This explanation was cited with approval on the subsequent appeal, qv Mayo v W & K Holdings (NSW) Pty Ltd (in liq) (No 2) [2015] NSWCA 119.

  1. Tingke establishes that the adoption of a flat rate of interest for a loan is not, of itself, sufficient to prove that the transaction concerned was either not genuinely mutual or manifestly unfair. True it is that Mr Tambua was not given any explanation as to what was meant by a flat rate of interest or what in the case of this particular transaction that meant in terms of the effective rate of interest he would pay. But he was informed on the face of the agreement about what in practice the adoption of a 24% flat rate meant in terms of the amount he would repay each month, in the absence of default, in respect of the sum which he borrowed. He was informed what was the monthly payment amount and that this would be payable 18 times. The prospective financial commitment was to this extent exposed. The prospective total commitment was not stated. But it was readily ascertainable by simple multiplication (18 x K, 2758.45 + K49,652.10).
  2. What was not exposed by an absence of explanation of what was meant by a“ flat” interest rate was what that might mean were the default interest rate of 34% “flat” to be triggered via the engagement of cl. 10 of the agreement.
  3. Further, an absence of information as to a K10,000 deductible in the comprehensive insurance arranged by First deprived Mr Tambua of the knowledge that he would, to that extent, have to self-insure when assuming the risk of a crash in operating the bus. That was relevant to an assessment of whether, having regard to existing or prospective financial resources, he should enter into the transaction. First and Mr Tambua were hardly on an equal footing in entering into the transaction. The arrangement of comprehensive insurance was a material aspect of the transaction. The amount of the premium, relative to the sale price of the bus was over well over one sixth of the sale price. Provision for a deductible by the insured can be a way of reducing the amount of an insurance premium. However, for a premium of such a high proportion of the purchase price, and in the absence of information to the contrary, Mr Tambua was entitled to assume (and he did) that “comprehensive” meant the bus was fully covered in the event of a collision. As used in conjunction with “insurance”, the ordinary meaning of “comprehensive insurance” is “insurance that financially protects any other vehicles and people that are involved in a car accident with you, in addition to yourself” (Cambridge Dictionary). Black’s Law Dictionary (18th Edition, p 954) offers a more general definition of the term, while recognising that it is commonly employed in the motor vehicle insurance industry, “Insurance that provides coverage against many kinds of losses that may also be insured separately”.
  4. The point is that it is not a feature of the ordinary meaning of the term “comprehensive insurance” that it necessarily and invariably includes as a feature of such insurance that it will carry with it a deductible to be borne by an insured. Of course the amount of financial protection might be as stated in the terms of a particular policy. There is no necessary antipathy between the presence of provision for a deductible by the insured and an insurance policy which may aptly be characterised as “comprehensive”. However, it was always for First as the party charged with arranging the comprehensive insurance to make the presence of a deductible in the comprehensive policy it arranged known to Mr Tambua.
  5. In short then, although, with respect, the reasoning of the primary judge is flawed, there was a basis on the findings of fact which he made which comfortably supports a conclusion, reached by reference to s 5 of the FTA, that the transaction was either not genuinely mutual or at least manifestly unfair.

Remedies


  1. First made a pervasive challenge to the remedy which the primary judge awarded. The best way of detailing that is to extract the relevant grounds of appeal:

(c) The National Court erred in law and fact when entering judgment in favour of the Respondent in the sum of KB0,694.00 together with interest of K81,014.00 when the Respondent contributed only K36,509.03 and the Court should have ordered the refund of K36,509.03.
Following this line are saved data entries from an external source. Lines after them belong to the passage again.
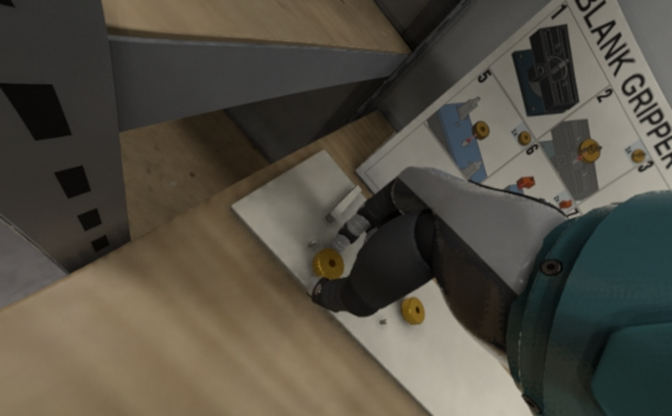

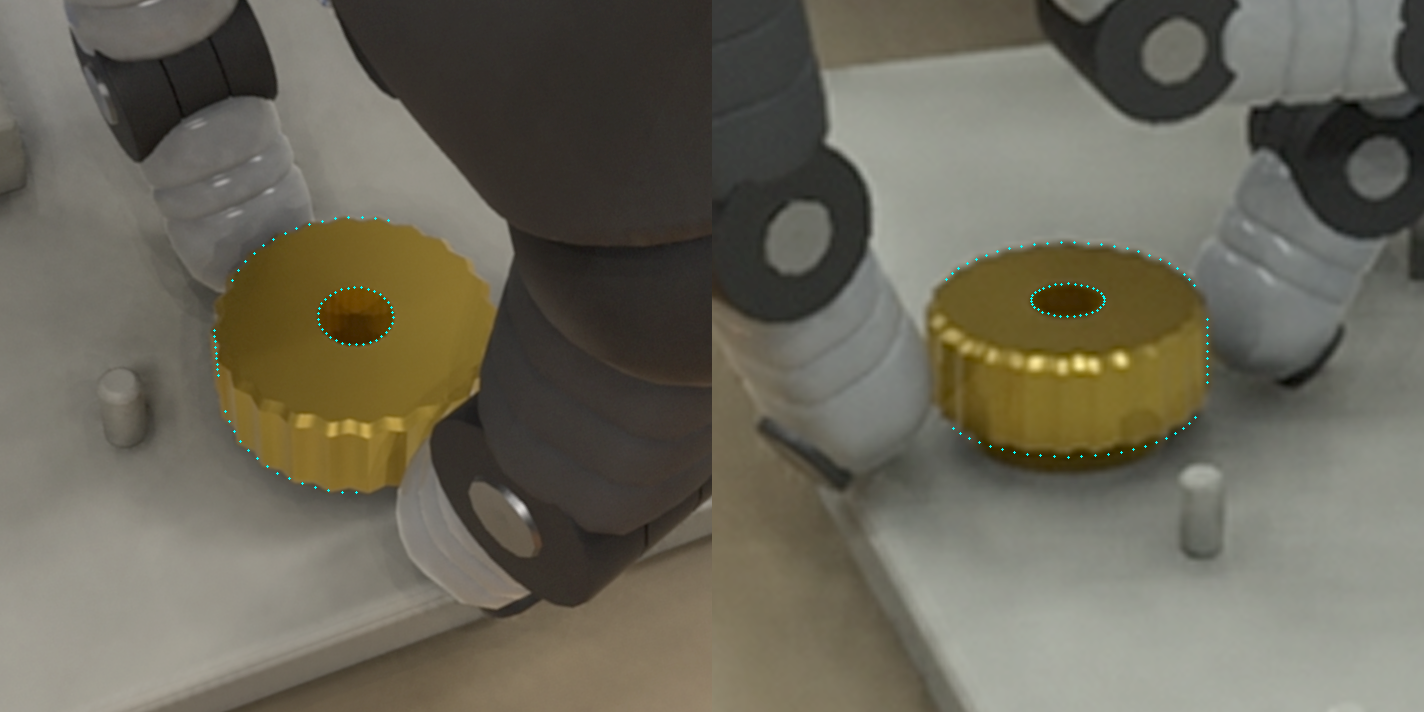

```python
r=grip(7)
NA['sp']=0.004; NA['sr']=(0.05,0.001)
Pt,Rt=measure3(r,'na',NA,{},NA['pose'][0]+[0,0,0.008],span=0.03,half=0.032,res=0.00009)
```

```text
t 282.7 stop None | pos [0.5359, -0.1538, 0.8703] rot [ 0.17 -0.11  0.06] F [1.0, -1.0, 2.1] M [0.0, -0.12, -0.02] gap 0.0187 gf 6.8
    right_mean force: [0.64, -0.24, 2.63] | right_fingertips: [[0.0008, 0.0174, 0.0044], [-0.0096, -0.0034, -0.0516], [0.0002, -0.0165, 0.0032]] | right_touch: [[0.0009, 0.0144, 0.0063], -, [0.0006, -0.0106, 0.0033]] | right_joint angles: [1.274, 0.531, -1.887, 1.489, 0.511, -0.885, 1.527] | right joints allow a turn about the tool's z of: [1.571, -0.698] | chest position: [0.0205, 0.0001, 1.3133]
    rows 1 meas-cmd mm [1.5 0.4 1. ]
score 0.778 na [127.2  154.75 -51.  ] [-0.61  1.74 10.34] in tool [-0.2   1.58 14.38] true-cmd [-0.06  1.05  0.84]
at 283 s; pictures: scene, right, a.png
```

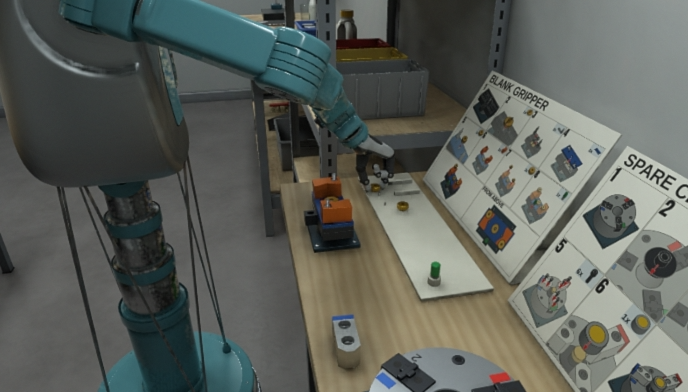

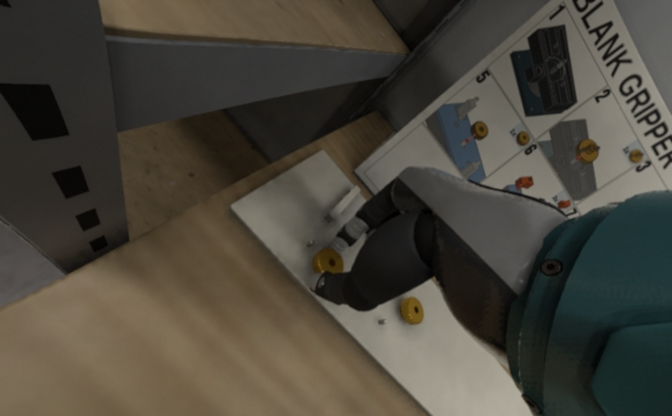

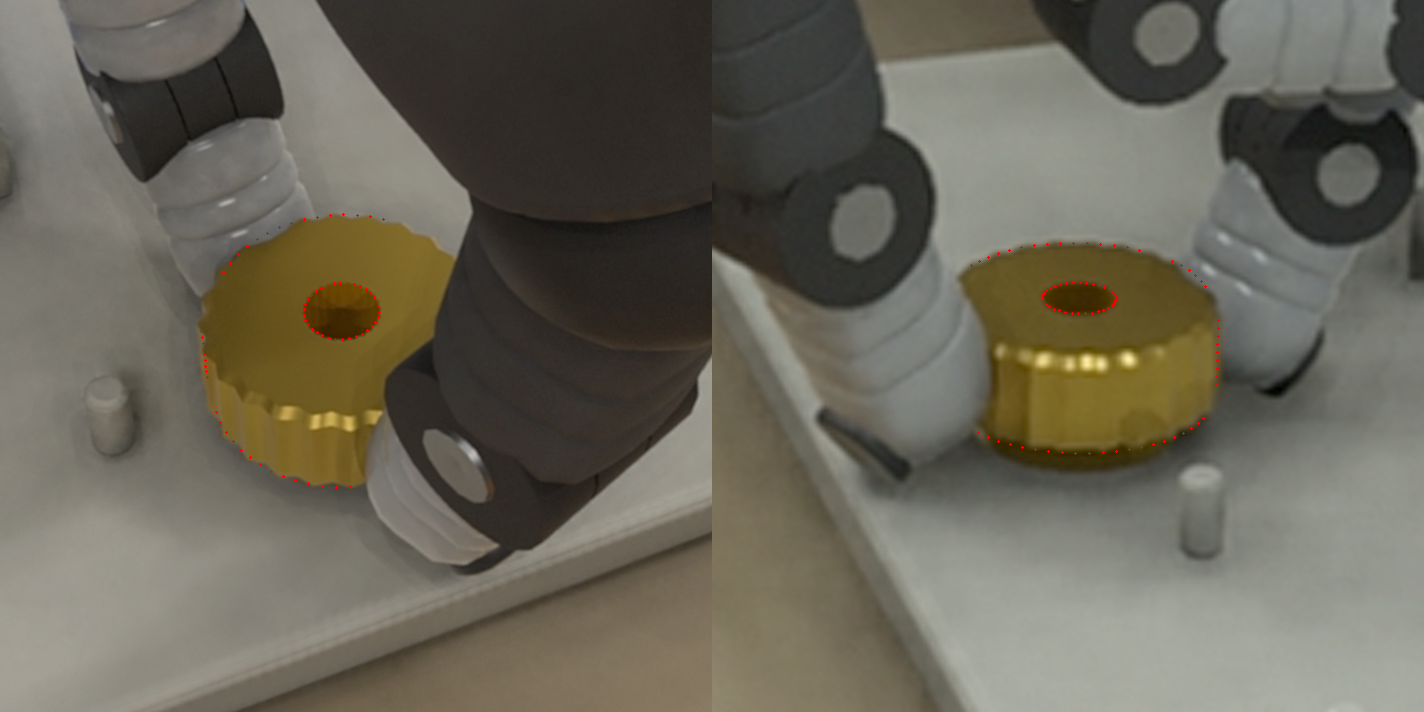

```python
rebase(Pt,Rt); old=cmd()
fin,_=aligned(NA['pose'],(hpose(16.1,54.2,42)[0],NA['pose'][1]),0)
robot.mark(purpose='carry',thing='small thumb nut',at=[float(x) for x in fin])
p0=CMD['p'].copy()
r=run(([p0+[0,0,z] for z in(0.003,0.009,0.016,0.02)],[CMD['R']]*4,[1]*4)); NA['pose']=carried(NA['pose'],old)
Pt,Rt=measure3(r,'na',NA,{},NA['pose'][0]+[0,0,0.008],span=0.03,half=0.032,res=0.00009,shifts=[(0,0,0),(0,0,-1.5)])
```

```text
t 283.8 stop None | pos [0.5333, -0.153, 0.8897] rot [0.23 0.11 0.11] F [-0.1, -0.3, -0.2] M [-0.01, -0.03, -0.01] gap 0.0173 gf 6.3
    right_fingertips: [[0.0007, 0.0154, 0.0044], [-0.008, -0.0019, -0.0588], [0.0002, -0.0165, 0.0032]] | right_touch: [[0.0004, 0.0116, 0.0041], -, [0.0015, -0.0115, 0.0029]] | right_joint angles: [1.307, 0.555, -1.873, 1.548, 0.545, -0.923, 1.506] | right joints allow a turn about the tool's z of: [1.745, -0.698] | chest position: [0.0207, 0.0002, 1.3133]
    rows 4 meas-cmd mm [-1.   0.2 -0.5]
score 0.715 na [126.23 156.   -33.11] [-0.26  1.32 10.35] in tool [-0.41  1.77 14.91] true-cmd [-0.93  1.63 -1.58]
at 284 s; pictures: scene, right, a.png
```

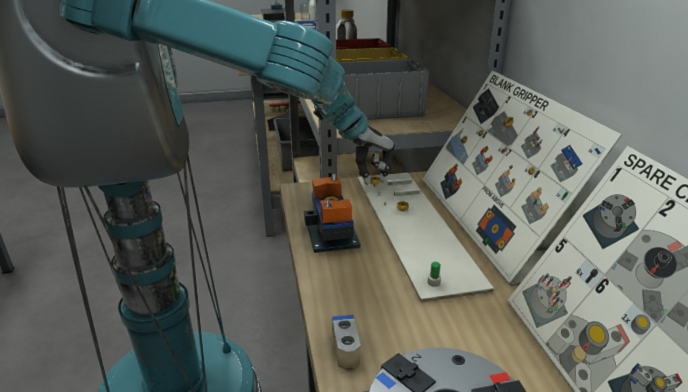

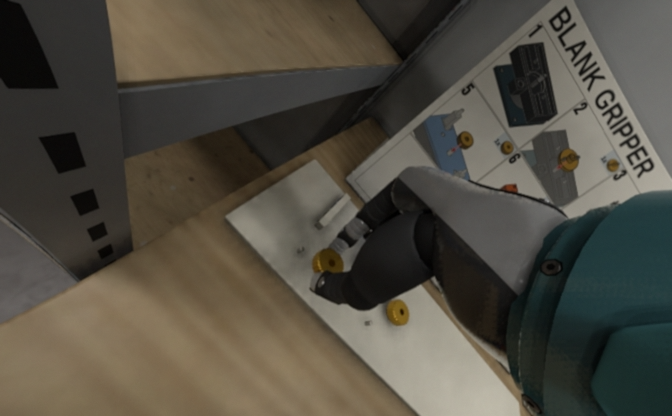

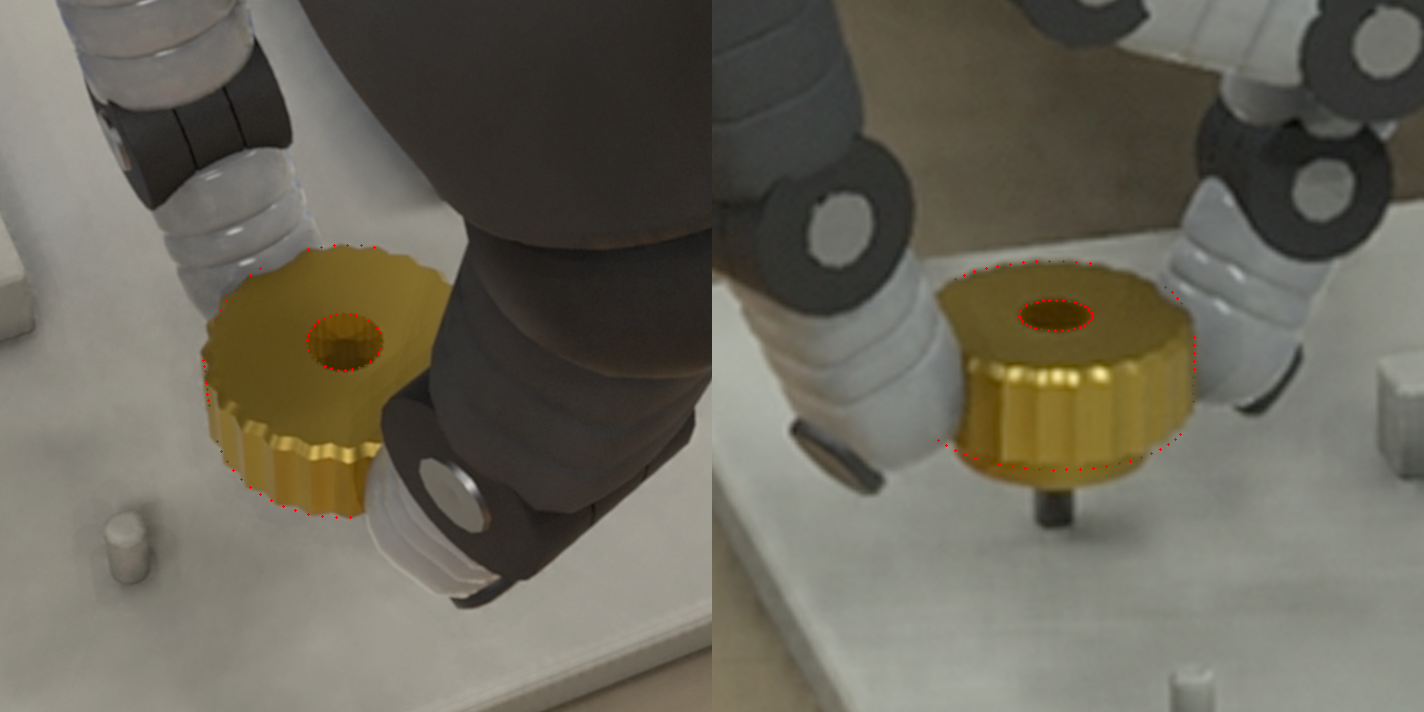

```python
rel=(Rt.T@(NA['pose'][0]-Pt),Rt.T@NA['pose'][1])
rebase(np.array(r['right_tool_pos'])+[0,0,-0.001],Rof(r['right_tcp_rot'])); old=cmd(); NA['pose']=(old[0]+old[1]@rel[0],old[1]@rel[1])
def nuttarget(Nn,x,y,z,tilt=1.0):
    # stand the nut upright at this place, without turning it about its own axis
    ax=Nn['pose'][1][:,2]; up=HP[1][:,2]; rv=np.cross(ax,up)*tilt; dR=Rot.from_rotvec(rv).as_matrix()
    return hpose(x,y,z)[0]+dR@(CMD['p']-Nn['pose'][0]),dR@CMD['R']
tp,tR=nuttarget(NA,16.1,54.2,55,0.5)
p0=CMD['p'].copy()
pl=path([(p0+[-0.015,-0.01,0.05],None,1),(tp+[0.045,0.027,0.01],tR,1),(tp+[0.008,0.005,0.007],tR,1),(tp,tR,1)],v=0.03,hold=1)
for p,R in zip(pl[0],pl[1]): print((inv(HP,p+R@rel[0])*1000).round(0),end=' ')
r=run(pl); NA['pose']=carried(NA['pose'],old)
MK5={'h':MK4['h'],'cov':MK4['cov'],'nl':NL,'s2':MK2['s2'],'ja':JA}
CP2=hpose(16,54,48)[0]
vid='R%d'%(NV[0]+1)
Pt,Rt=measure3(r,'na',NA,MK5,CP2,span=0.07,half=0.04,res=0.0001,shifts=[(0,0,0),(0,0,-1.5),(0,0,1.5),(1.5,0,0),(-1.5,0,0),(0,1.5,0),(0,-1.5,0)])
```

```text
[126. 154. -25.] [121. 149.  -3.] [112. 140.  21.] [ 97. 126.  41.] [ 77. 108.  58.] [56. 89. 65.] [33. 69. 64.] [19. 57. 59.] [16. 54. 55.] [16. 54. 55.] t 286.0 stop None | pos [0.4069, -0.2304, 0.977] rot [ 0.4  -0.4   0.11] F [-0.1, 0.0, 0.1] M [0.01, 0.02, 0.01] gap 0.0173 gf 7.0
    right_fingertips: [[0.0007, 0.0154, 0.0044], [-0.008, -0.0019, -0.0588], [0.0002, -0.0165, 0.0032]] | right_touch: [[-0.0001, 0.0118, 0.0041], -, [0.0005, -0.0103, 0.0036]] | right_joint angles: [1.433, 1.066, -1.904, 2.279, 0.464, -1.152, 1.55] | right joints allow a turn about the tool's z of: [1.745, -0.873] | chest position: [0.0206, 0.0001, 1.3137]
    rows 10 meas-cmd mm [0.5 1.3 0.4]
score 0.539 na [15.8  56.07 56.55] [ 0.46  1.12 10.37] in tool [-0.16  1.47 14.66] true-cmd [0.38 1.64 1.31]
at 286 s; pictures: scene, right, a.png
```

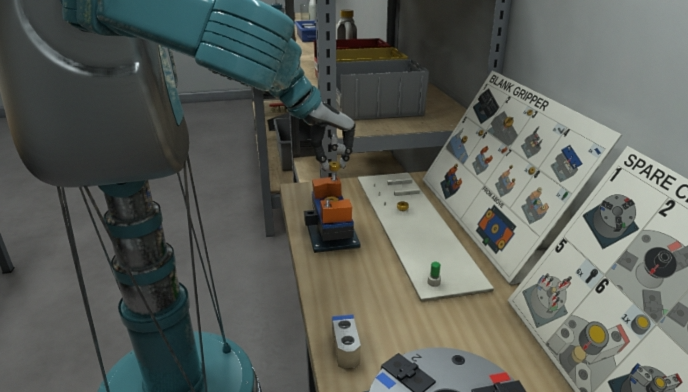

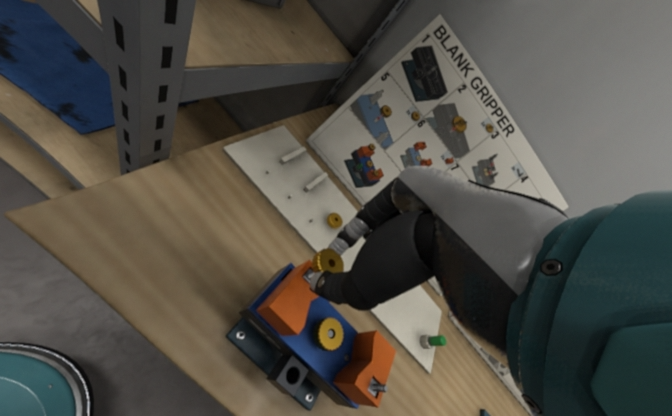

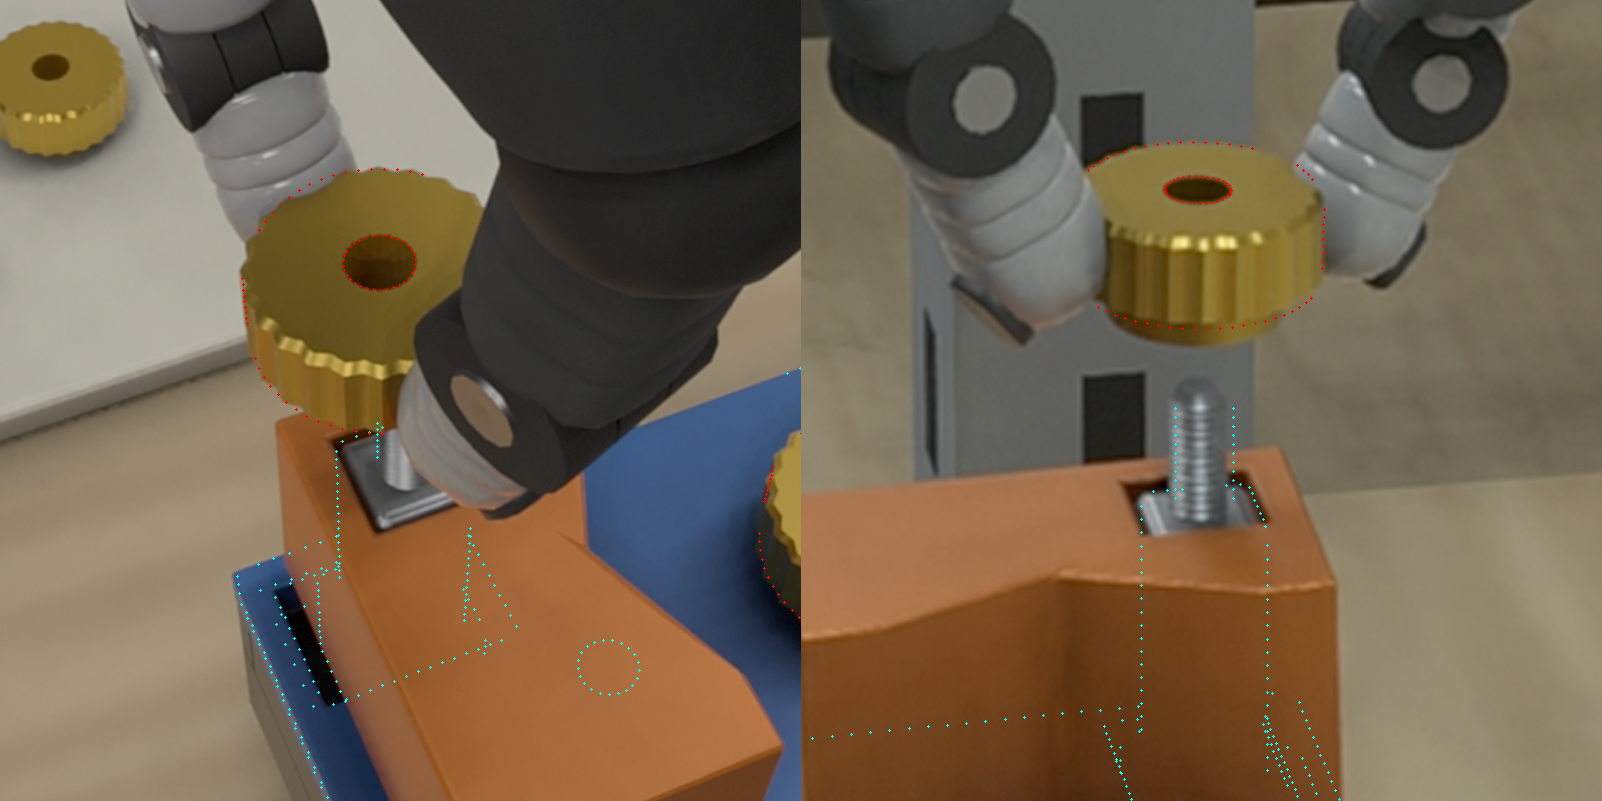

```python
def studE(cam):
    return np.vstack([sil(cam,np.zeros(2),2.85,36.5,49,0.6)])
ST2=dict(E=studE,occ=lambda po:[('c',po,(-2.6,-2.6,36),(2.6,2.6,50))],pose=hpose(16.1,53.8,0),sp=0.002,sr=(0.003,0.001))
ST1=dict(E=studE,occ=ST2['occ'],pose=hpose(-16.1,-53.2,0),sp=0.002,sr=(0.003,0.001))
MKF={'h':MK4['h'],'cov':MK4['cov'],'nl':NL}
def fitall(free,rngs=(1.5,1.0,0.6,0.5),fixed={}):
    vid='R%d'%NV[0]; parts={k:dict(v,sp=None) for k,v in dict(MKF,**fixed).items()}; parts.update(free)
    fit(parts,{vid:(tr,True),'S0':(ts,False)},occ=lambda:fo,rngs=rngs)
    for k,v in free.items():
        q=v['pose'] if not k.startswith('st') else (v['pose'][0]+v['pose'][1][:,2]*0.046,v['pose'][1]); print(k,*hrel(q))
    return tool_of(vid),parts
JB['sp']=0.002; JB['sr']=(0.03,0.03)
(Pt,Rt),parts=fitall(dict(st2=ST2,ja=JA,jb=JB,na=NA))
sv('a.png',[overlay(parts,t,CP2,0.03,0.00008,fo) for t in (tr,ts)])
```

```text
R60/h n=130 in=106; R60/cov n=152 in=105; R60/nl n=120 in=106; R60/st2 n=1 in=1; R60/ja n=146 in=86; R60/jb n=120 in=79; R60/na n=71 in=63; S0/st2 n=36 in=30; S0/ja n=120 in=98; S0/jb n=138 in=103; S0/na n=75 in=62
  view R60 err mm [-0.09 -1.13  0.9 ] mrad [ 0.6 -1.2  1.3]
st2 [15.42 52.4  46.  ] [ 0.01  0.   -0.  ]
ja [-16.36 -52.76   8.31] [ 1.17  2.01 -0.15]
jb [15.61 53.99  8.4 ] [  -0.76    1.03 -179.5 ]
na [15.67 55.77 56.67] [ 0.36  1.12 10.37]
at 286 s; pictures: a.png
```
(d) The National Court erred in law and fact when it calculated the purchase price of the bus at K31,000.00 and comprehensive insurance payment of K11,018.00 which equals to K42,018.00 when the Respondent contributed K36,509.03.

(e) The National Court erred in law and fact when it awarded K11,018.00 in insurance refund with interest at 8% yearly from 6th December 2005 of K11,605.00.

(i) The Respondent had paid K 5,509.02 and the Appellant had assisted with KS,509.03 towards the insurance cost.

...

(g) The National Court erred in law and fact when the Court ordered the Appellant to pay the Respondent the sum of K19,558.00 together with interest of K17,589.00 from 1st August 2007 when the following evidence were before the Court:

  1. the bus was sold for K40,000.00 on 21st August 2007, not 1st August 2007.
  2. the Respondent still owed the Appellant the sum of K11,940.17 after the bus was sold off and the amount of K40,000.00 had been credited to the Respondent’s loan account.
  3. the Court failed to explain the reason why the sum of K19,558.00 was calculated and why interest was calculated at 8% from 1st August 2007 when the bus was sold on 21st August 2007.
  1. The FTA required the court to “make such order between the parties as it thinks conforms with section 4”. That was subject to the qualification found in s 8(2) of the FTA. The primary judge did not, as already mentioned, advert to s 8.
  2. As to s 8, in this case, there could be no doubt that First entered into the agreement in good faith and in reliance on the terms and conditions onset out in the agreement. Likewise, there could be no doubt that First substantially altered its position in reliance on those terms and conditions. It loaned Mr Tambua K36, 509.03 on those terms.
  3. An absence of reference to s 8 notwithstanding, if the components of the remedy could be seen reasonably to relate to the unfairness found, there would be no occasion to interfere with the order made carrying this remedy into effect. The primary judge did not expose the relationship leaving it to inference as to what that was. We have given earlier in these reasons what we take to be his Honour’s intention.
  4. This transaction was one in which, had it proceeded to its intended conclusion without intervening default, First would,18 months later, have received from Mr Tambua a total of K49,652.10.
  5. For his part, Mr Tambua would, 18 months later, have been left with title to the bus unencumbered by the chattel mortgage. As it happens, the fact that the bus was sold in August 2007 for K40,000 gives a reasonable indication of what its value would have been at the end of the contemplated 18 month period of the agreement. In entering into the agreement, Mr Tambua must be taken to have known that, to end up with unencumbered title to the bus in 18 months’ time, he would have initially to outlay K31,000 (being half of the purchase price) and K5,509.02 (being half of the comprehensive insurance premium) from his own funds. And he would have to operate the bus for reward and meet each monthly repayment. This was a commercial risk he was prepared to assume. In assuming that risk, he was comforted by a reasonable understanding of what comprehensive insurance meant.
  6. The FTA does not exist to eliminate commercial risk. It did not in this case make First Mr Tambua’s insurer against any commercial misjudgement by hm. What the FTA did do was to require that the transaction be genuinely mutual and not manifestly unfair. As we have explained, each of those elements was satisfied in this case on the findings of fact made by the primary judge in light of s 5(2) of the FTA. Mr Tambua came to enter into the transaction without an understanding of what “flat interest” meant, especially in relation to the default rate and that he would have to self-insure for up to K10,000 in the event of any collision.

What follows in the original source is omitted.